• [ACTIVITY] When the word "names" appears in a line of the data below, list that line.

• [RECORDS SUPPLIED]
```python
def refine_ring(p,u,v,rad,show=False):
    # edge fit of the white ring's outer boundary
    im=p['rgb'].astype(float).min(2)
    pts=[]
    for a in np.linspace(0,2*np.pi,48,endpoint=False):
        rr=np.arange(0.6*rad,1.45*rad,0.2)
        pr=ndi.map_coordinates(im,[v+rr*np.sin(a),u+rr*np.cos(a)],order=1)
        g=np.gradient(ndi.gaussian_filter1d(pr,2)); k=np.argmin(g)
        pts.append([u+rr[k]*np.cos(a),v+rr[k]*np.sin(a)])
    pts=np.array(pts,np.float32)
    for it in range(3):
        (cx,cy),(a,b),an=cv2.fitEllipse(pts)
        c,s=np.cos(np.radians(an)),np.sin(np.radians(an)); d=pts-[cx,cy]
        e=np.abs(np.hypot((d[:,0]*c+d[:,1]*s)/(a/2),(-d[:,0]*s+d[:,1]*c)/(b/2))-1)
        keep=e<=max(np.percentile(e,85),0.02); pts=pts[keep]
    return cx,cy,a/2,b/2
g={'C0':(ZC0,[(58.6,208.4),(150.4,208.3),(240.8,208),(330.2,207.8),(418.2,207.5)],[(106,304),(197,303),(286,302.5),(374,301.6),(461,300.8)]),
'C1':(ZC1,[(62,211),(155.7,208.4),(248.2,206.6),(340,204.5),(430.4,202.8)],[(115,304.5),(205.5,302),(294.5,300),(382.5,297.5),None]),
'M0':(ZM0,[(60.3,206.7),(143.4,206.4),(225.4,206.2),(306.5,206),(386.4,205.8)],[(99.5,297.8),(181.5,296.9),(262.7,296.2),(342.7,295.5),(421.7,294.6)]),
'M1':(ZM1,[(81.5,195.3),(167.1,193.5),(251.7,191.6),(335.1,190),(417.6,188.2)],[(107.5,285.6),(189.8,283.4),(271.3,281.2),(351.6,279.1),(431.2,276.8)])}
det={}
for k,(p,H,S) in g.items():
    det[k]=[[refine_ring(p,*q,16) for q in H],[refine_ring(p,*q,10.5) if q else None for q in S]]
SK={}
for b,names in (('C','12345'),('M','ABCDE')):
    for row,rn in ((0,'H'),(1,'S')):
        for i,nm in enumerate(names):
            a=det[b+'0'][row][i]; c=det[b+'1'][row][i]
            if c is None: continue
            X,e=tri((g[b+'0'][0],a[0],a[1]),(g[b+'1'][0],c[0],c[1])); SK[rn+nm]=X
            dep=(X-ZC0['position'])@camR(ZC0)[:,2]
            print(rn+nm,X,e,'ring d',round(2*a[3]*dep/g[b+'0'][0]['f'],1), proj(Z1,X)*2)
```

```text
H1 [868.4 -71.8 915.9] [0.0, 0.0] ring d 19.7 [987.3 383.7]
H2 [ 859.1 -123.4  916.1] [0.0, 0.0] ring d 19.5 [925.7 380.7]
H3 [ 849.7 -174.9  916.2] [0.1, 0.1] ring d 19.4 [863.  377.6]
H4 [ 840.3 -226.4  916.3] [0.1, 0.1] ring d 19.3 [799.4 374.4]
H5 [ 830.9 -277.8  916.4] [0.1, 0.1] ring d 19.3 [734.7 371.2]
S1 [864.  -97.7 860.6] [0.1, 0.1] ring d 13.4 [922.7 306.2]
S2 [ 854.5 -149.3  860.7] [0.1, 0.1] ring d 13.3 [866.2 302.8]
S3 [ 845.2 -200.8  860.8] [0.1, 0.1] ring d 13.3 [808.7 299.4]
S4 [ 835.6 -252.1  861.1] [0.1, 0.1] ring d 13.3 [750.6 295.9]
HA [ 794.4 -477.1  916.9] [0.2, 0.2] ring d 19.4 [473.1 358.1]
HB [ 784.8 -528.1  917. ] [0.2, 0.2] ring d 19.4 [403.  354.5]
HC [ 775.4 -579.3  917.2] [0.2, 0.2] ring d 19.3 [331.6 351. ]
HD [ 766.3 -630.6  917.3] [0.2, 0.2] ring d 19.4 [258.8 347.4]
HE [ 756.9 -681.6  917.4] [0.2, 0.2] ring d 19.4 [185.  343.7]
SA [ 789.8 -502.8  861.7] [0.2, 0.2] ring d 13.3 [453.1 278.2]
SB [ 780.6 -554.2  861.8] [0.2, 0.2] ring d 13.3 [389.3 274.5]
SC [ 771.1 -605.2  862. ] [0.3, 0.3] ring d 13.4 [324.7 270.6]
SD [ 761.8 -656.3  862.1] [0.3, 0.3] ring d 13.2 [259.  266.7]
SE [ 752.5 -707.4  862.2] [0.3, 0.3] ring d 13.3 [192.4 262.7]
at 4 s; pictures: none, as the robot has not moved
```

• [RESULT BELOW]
for b,names in (('C','12345'),('M','ABCDE')):
        for i,nm in enumerate(names):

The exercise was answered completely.